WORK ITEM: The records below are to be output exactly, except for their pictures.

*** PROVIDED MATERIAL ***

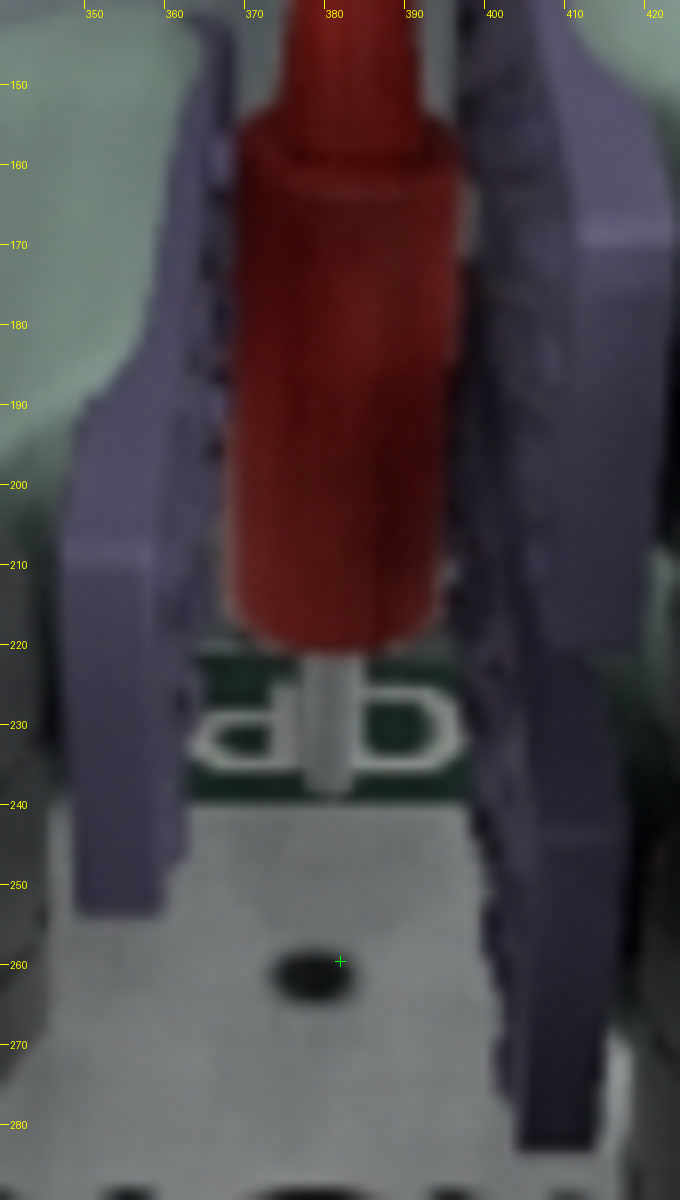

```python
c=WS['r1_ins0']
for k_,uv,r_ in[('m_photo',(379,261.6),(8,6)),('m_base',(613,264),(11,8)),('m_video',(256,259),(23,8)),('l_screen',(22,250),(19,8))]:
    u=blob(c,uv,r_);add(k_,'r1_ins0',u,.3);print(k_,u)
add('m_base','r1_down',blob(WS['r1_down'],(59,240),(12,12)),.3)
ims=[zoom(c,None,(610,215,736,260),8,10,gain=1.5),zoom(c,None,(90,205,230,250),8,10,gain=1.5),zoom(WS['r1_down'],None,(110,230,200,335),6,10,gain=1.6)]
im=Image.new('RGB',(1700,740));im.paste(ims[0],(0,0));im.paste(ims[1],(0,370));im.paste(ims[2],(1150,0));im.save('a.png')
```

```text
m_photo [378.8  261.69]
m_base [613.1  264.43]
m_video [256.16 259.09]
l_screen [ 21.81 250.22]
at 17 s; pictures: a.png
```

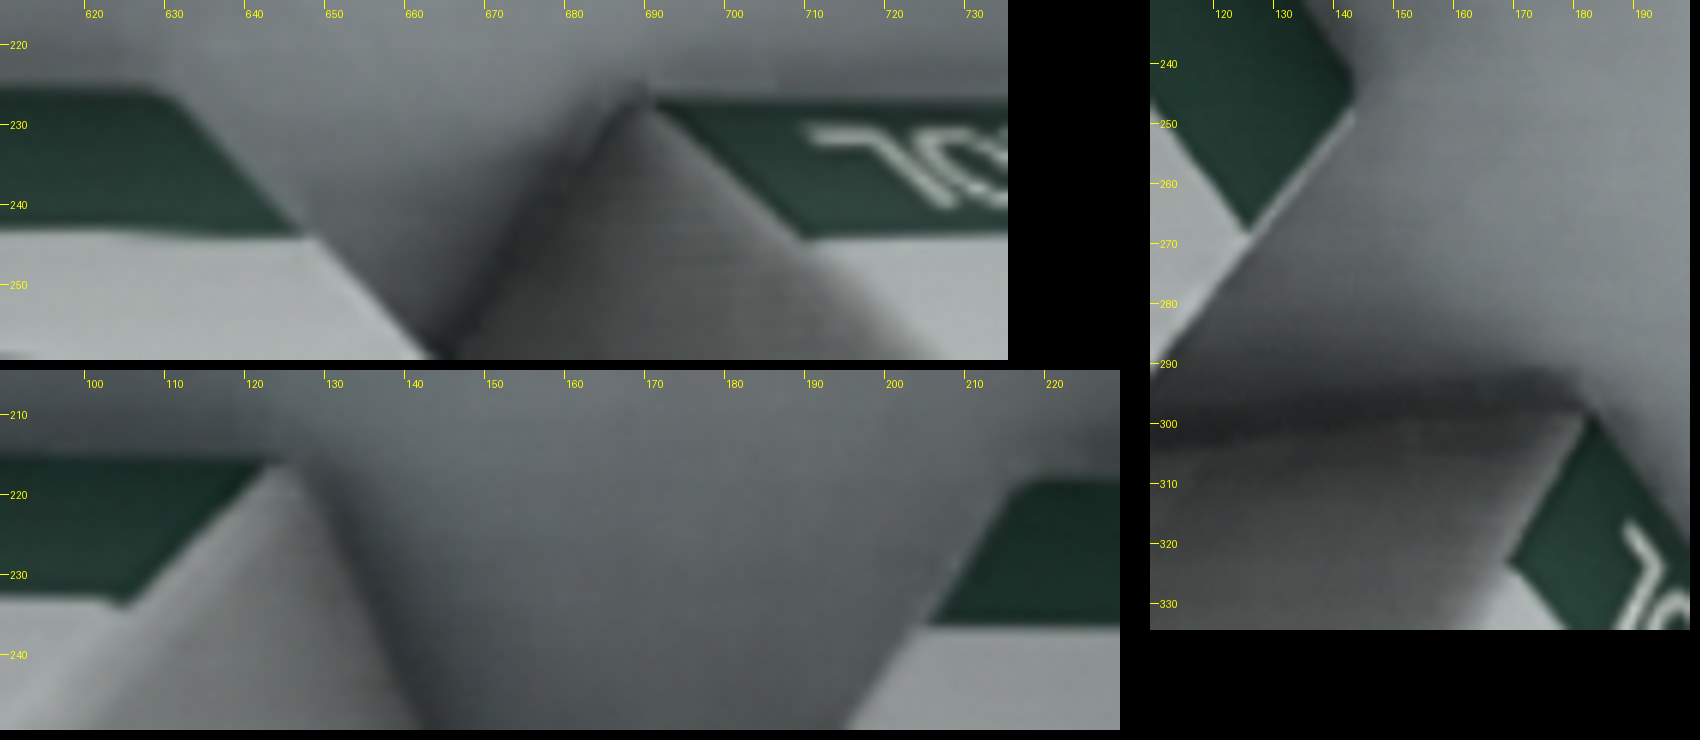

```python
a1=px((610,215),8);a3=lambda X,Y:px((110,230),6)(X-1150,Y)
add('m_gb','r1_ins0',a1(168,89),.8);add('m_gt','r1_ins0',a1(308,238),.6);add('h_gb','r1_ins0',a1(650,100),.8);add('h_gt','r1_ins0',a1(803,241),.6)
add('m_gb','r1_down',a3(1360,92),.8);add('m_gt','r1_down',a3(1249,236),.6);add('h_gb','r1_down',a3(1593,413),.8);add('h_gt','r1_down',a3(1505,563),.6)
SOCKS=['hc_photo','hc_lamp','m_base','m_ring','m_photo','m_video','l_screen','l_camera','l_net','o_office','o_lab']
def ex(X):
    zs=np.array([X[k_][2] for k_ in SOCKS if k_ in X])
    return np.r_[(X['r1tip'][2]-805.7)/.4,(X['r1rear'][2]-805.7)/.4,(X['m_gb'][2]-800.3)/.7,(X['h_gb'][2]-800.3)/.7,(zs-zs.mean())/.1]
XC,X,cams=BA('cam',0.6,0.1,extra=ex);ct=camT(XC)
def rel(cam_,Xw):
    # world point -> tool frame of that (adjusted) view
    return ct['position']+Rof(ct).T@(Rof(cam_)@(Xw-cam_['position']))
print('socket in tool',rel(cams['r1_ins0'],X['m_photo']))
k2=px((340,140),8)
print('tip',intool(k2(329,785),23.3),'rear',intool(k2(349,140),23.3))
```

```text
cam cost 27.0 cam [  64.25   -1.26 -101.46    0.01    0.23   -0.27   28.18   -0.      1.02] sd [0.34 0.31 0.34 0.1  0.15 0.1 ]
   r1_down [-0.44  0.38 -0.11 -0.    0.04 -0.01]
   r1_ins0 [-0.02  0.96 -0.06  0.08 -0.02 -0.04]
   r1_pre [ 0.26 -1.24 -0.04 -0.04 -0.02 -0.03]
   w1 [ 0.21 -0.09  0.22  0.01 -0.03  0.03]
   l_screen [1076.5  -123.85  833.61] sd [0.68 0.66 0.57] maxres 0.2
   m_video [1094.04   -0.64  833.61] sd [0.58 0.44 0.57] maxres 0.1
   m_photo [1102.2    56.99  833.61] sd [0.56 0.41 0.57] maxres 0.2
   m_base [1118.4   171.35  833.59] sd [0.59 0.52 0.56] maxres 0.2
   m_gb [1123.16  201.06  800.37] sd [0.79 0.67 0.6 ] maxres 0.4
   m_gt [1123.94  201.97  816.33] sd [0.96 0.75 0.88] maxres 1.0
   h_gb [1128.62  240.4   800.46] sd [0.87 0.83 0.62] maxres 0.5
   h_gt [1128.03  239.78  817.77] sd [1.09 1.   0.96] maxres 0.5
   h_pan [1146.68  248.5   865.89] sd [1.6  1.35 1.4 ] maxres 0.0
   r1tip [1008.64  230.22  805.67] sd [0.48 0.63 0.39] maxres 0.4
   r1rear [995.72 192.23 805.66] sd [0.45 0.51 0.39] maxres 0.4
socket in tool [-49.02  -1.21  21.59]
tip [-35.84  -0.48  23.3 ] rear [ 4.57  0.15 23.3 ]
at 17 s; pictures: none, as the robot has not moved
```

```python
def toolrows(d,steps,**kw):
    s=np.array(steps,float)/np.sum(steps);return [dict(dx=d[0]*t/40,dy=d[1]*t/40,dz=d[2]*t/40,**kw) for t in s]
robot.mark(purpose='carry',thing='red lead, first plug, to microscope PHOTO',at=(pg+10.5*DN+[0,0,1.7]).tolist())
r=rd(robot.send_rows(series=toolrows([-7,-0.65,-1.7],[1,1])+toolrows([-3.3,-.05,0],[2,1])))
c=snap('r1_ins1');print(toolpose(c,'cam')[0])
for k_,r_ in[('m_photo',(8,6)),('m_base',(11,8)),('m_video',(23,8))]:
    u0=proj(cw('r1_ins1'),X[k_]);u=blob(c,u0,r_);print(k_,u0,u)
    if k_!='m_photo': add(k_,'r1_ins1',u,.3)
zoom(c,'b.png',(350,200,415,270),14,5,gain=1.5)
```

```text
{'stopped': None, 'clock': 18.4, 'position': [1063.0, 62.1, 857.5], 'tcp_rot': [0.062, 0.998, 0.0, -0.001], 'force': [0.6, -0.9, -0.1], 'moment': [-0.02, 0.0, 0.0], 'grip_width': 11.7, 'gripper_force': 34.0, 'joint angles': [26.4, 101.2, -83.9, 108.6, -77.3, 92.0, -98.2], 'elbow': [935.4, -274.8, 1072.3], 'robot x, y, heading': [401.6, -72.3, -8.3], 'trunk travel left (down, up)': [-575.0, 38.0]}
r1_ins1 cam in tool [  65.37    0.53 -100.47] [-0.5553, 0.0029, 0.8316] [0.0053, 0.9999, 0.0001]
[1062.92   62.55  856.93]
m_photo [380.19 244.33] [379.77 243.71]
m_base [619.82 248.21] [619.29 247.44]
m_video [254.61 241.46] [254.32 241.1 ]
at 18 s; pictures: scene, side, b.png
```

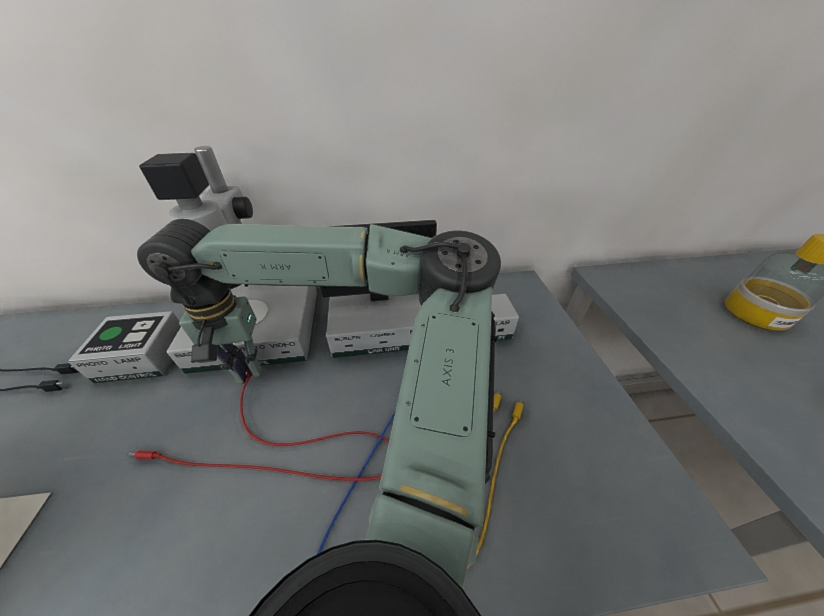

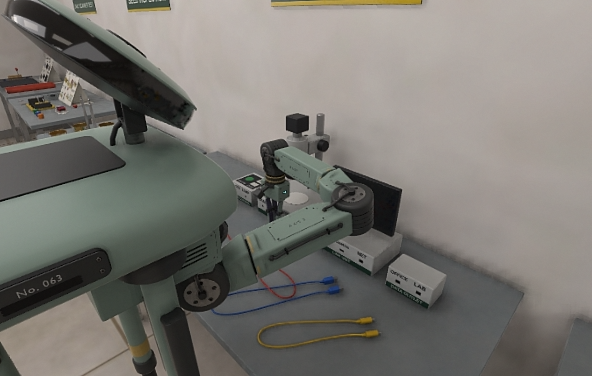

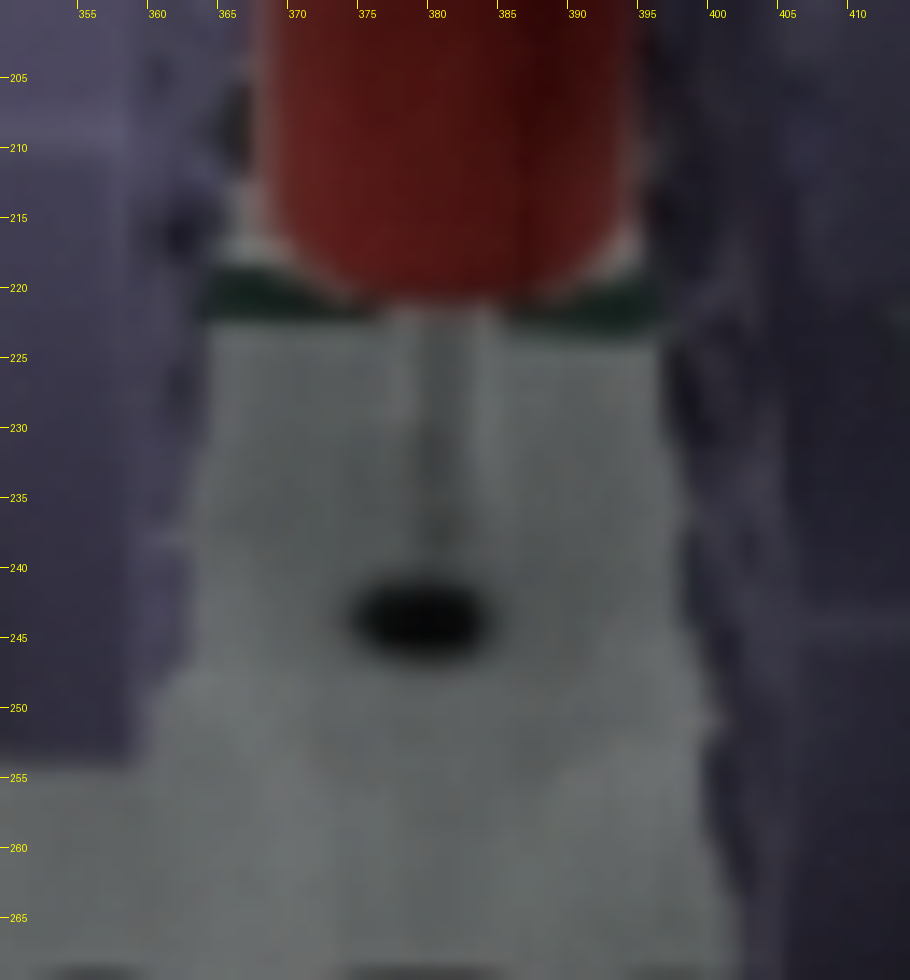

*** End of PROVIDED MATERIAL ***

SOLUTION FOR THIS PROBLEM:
```python
c=WS['r1_ins0']
for k_,uv,r_ in[('m_photo',(379,261.6),(8,6)),('m_base',(613,264),(11,8)),('m_video',(256,259),(23,8)),('l_screen',(22,250),(19,8))]:
    u=blob(c,uv,r_);add(k_,'r1_ins0',u,.3);print(k_,u)
add('m_base','r1_down',blob(WS['r1_down'],(59,240),(12,12)),.3)
ims=[zoom(c,None,(610,215,736,260),8,10,gain=1.5),zoom(c,None,(90,205,230,250),8,10,gain=1.5),zoom(WS['r1_down'],None,(110,230,200,335),6,10,gain=1.6)]
im=Image.new('RGB',(1700,740));im.paste(ims[0],(0,0));im.paste(ims[1],(0,370));im.paste(ims[2],(1150,0));im.save('a.png')
```

```text
m_photo [378.8  261.69]
m_base [613.1  264.43]
m_video [256.16 259.09]
l_screen [ 21.81 250.22]
at 17 s; pictures: a.png
```


```python
a1=px((610,215),8);a3=lambda X,Y:px((110,230),6)(X-1150,Y)
add('m_gb','r1_ins0',a1(168,89),.8);add('m_gt','r1_ins0',a1(308,238),.6);add('h_gb','r1_ins0',a1(650,100),.8);add('h_gt','r1_ins0',a1(803,241),.6)
add('m_gb','r1_down',a3(1360,92),.8);add('m_gt','r1_down',a3(1249,236),.6);add('h_gb','r1_down',a3(1593,413),.8);add('h_gt','r1_down',a3(1505,563),.6)
SOCKS=['hc_photo','hc_lamp','m_base','m_ring','m_photo','m_video','l_screen','l_camera','l_net','o_office','o_lab']
def ex(X):
    zs=np.array([X[k_][2] for k_ in SOCKS if k_ in X])
    return np.r_[(X['r1tip'][2]-805.7)/.4,(X['r1rear'][2]-805.7)/.4,(X['m_gb'][2]-800.3)/.7,(X['h_gb'][2]-800.3)/.7,(zs-zs.mean())/.1]
XC,X,cams=BA('cam',0.6,0.1,extra=ex);ct=camT(XC)
def rel(cam_,Xw):
    # world point -> tool frame of that (adjusted) view
    return ct['position']+Rof(ct).T@(Rof(cam_)@(Xw-cam_['position']))
print('socket in tool',rel(cams['r1_ins0'],X['m_photo']))
k2=px((340,140),8)
print('tip',intool(k2(329,785),23.3),'rear',intool(k2(349,140),23.3))
```

```text
cam cost 27.0 cam [  64.25   -1.26 -101.46    0.01    0.23   -0.27   28.18   -0.      1.02] sd [0.34 0.31 0.34 0.1  0.15 0.1 ]
   r1_down [-0.44  0.38 -0.11 -0.    0.04 -0.01]
   r1_ins0 [-0.02  0.96 -0.06  0.08 -0.02 -0.04]
   r1_pre [ 0.26 -1.24 -0.04 -0.04 -0.02 -0.03]
   w1 [ 0.21 -0.09  0.22  0.01 -0.03  0.03]
   l_screen [1076.5  -123.85  833.61] sd [0.68 0.66 0.57] maxres 0.2
   m_video [1094.04   -0.64  833.61] sd [0.58 0.44 0.57] maxres 0.1
   m_photo [1102.2    56.99  833.61] sd [0.56 0.41 0.57] maxres 0.2
   m_base [1118.4   171.35  833.59] sd [0.59 0.52 0.56] maxres 0.2
   m_gb [1123.16  201.06  800.37] sd [0.79 0.67 0.6 ] maxres 0.4
   m_gt [1123.94  201.97  816.33] sd [0.96 0.75 0.88] maxres 1.0
   h_gb [1128.62  240.4   800.46] sd [0.87 0.83 0.62] maxres 0.5
   h_gt [1128.03  239.78  817.77] sd [1.09 1.   0.96] maxres 0.5
   h_pan [1146.68  248.5   865.89] sd [1.6  1.35 1.4 ] maxres 0.0
   r1tip [1008.64  230.22  805.67] sd [0.48 0.63 0.39] maxres 0.4
   r1rear [995.72 192.23 805.66] sd [0.45 0.51 0.39] maxres 0.4
socket in tool [-49.02  -1.21  21.59]
tip [-35.84  -0.48  23.3 ] rear [ 4.57  0.15 23.3 ]
at 17 s; pictures: none, as the robot has not moved
```

```python
def toolrows(d,steps,**kw):
    s=np.array(steps,float)/np.sum(steps);return [dict(dx=d[0]*t/40,dy=d[1]*t/40,dz=d[2]*t/40,**kw) for t in s]
robot.mark(purpose='carry',thing='red lead, first plug, to microscope PHOTO',at=(pg+10.5*DN+[0,0,1.7]).tolist())
r=rd(robot.send_rows(series=toolrows([-7,-0.65,-1.7],[1,1])+toolrows([-3.3,-.05,0],[2,1])))
c=snap('r1_ins1');print(toolpose(c,'cam')[0])
for k_,r_ in[('m_photo',(8,6)),('m_base',(11,8)),('m_video',(23,8))]:
    u0=proj(cw('r1_ins1'),X[k_]);u=blob(c,u0,r_);print(k_,u0,u)
    if k_!='m_photo': add(k_,'r1_ins1',u,.3)
zoom(c,'b.png',(350,200,415,270),14,5,gain=1.5)
```

```text
{'stopped': None, 'clock': 18.4, 'position': [1063.0, 62.1, 857.5], 'tcp_rot': [0.062, 0.998, 0.0, -0.001], 'force': [0.6, -0.9, -0.1], 'moment': [-0.02, 0.0, 0.0], 'grip_width': 11.7, 'gripper_force': 34.0, 'joint angles': [26.4, 101.2, -83.9, 108.6, -77.3, 92.0, -98.2], 'elbow': [935.4, -274.8, 1072.3], 'robot x, y, heading': [401.6, -72.3, -8.3], 'trunk travel left (down, up)': [-575.0, 38.0]}
r1_ins1 cam in tool [  65.37    0.53 -100.47] [-0.5553, 0.0029, 0.8316] [0.0053, 0.9999, 0.0001]
[1062.92   62.55  856.93]
m_photo [380.19 244.33] [379.77 243.71]
m_base [619.82 248.21] [619.29 247.44]
m_video [254.61 241.46] [254.32 241.1 ]
at 18 s; pictures: scene, side, b.png
```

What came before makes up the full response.